Em meio ao consenso de que o conflito na Ucrânia acendeu uma espécie de alerta global para a importância da independência no setor de defesa, o Brasil ainda analisa quais caminhos seguir e o que será preciso para garantir uma forte capacidade de resposta para os complexos desafios do mundo contemporâneo.
Embora o caso de cada país “dependa muito do seu contexto doméstico”, o Brasil tem dois problemas estruturais dentro de suas Forças Armadas que precisam ser sanados. Em primeiro lugar, “a desconexão com os interesses da sociedade civil”. Em segundo, as “falhas nas políticas de investimento orçamentárias”. O analista apontou que o país consome “mais de 85% do seu orçamento de defesa em gasto com pessoal”.
Foi o que explicou o especialista em ciência política e relações internacionais Lucas Rezende, professor da Universidade Federal de Minas Gerais (UFMG) e membro da Associação Brasileira de Estudos de Defesa (ABED), em entrevista ao site Sputnik News.
“As nossas Forças Armadas gastam errado e gastam sem consultar a sociedade. O caminho deveria ser inverso. A sociedade, por meio dos seus líderes eleitos, deveria se organizar e elaborar uma política nacional de defesa, uma estratégia que seria passada ao Ministério da Defesa e às Forças Armadas”, comentou Lucas Rezende. Entretanto, disse ele, “a coisa no Brasil é invertida”, enfatizando que essa discussão tornou-se fundamental porque o mundo passa por momento de grande tensão.
“O mundo está em guerra”, disse Lucas Rezende, que entende que um determinado cenário de cooperação internacional que existia no pós-Guerra Fria, “principalmente ligado à integração e cooperação internacional”, foi rompido. “É natural que se incrementem os gastos em defesa”, comentou.
E qual é o caminho para o Brasil?
Para reativar o setor de defesa do Brasil na esteira dos problemas geopolíticos que cercam a nação, o especialistas Lucas Rezende explicou que a solução passa pela expansão das parcerias regionais, sobretudo no âmbito da União de Nações Sul-Americanas (Unasul).
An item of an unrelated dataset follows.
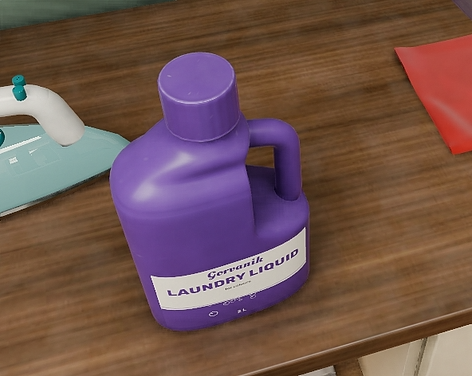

Ele entende que existem problemas orçamentários envolvendo o Ministério da Defesa e que, “sim, sobra pouco dinheiro para poder investir na defesa do país”. Mas solucionar esse problema é mais simples, é preciso “reformar as Forças Armadas para poder diminuir consideravelmente o número de militares da ativa”.
O grande desafio, por outro lado, é retomar as parcerias com a Unasul e, em especial, com o Conselho de Defesa Sul-americano (CDS).
A Unasul é uma organização formada pelos 12 países da América do Sul, que está sendo retomada agora após passar por um período de paralisação. É uma união que integra as duas uniões aduaneiras existentes na região, o Mercado Comum do Sul (Mercosul) e a Comunidade Andina de Nações (CAN), como parte de um contínuo processo de integração sul-americana.
“Foi uma experiência quase que única na história recente do Brasil [o CDS], na qual as Forças Armadas implementaram, por meio da cooperação, a política externa brasileira. Isso é fundamental para a defesa nacional brasileira, porque é impossível a gente pensar na nossa defesa exclusivamente, sem pensar na capacidade de defesa que os nossos vizinhos têm”, comentou.
Essa importância com relação aos nossos vizinhos justifica-se em razão dos problemas que o Brasil precisa enfrentar a curto prazo, como o tráfico internacional de drogas e o crime organizado, “que é transnacional e, portanto, atua em diversos países da região”.